Le jeune André Laroche est de ces privilégiés. Par surcroît, comme plusieurs autres héros de la comédie moderne, il a écrit un livre dont on ne dit pas le titre, mais qui se trouve justement sur le bureau d’Armand ; il est permis de prévoir qu’au second acte on obtiendra pour lui « une audience du ministre, » et s’il n’est pas décoré au troisième, ce sera par une singularité de l’auteur. D’ailleurs, il se distingue assez, comme il est, de son frère selon le sang, Fabrice Evrard. C’est ce qu’il est donné à Laroche d’apercevoir, quand le bel Armand lui présente son fils : pas méchant, à coup sûr, mais si léger ! Comment ne le serait-il pas avec la morale mousseuse que son père lui verse ? Fabrice fait confidence à son père de ses folies ; son père le sermonne à sa manière ; et comme Laroche s’étonne de la confidence autant que du sermon, Fabrice lui rappelle que son père est un camarade, qui naguère a fait des siennes. « Mes complimens ! s’écrie Laroche, ton fils est parfaitement bien mal élevé. — Amène-moi le tien. » riposte Armand. Laroche ne se fait pas prier. Pendant qu’il va quérir l’ingénieur, le bel Armand conçoit un projet qui satisfait sa conscience et même son amour-propre, sans troubler ses intérêts ni les convenances : il veut offrir à André la direction de son usine. André paraît, il accepte ; on le présente à la famille ; les deux jeunes gens se tendent la main : « Vous êtes ingénieur, monsieur ? — Oui, monsieur. — Moi, pas, » répond Fabrice modestement. Il n’est pas fâché de voir un ami de son âge introduit dans la maison ; la petite cousine Jeanne ne regarde pas non plus, d’un mauvais œil, le nouveau-venu ; la mère, qui approuve tout ce que fait son mari, est enchantée ; les deux pères ne se sont jamais sentis si compères : « Madame est servie ; » on dînera de bon appétit, ce soir, chez le bel Armand.
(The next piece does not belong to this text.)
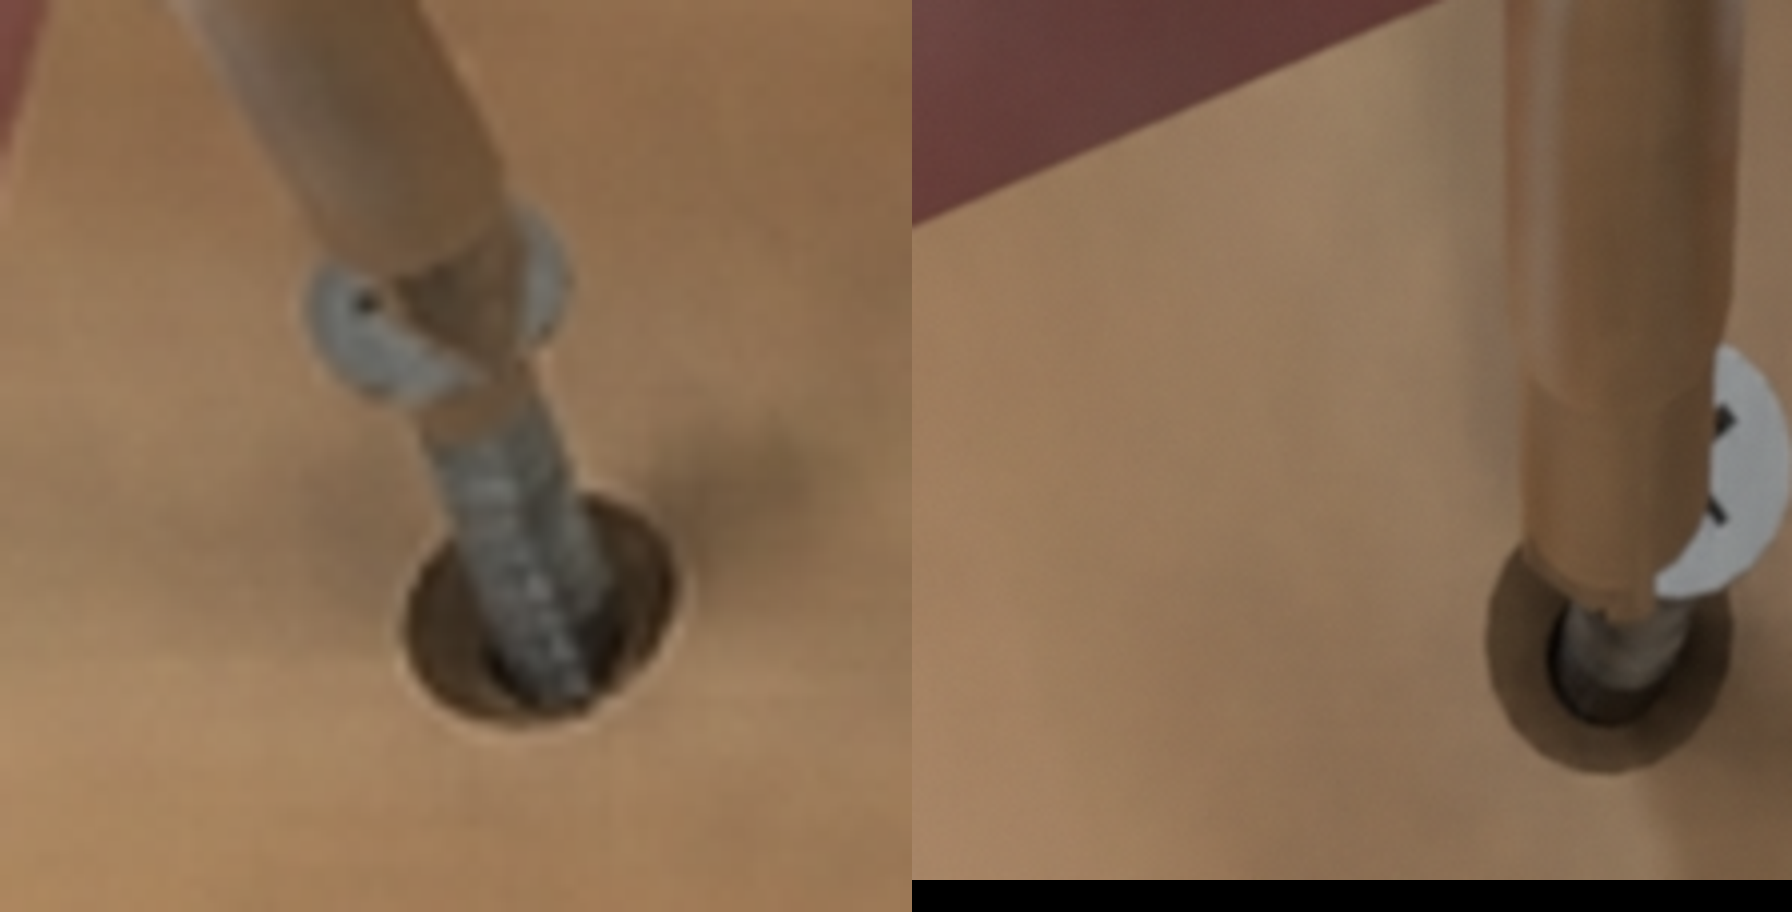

Dans l’intervalle du premier acte au second, cinq ans se sont écoulés. Fabrice n’a pas changé sa manière de vivre : il commence pourtant à s’en fatiguer. Le voici qui rentre tout pâle d’une nuit passée au cercle, à jouer et à perdre ; il implore l’assistance de sa mère et de sa cousine pour obtenir de son père des subsides. Ni la mère ni la cousine ne sont surprises de l’aventure : on ne peut demander à Fabrice les vertus d’André ! Car, depuis cinq ans, André travaille ; il a fait de l’usine de M. Evrard l’une des premières de France ; de temps en temps, il vient reprendre haleine à Paris ; il est toujours le bienvenu. « Il y a longtemps qu’on n’avait parlé de lui ! » s’écrie avec mauvaise humeur Fabrice quand sa mère et sa cousine le nomment.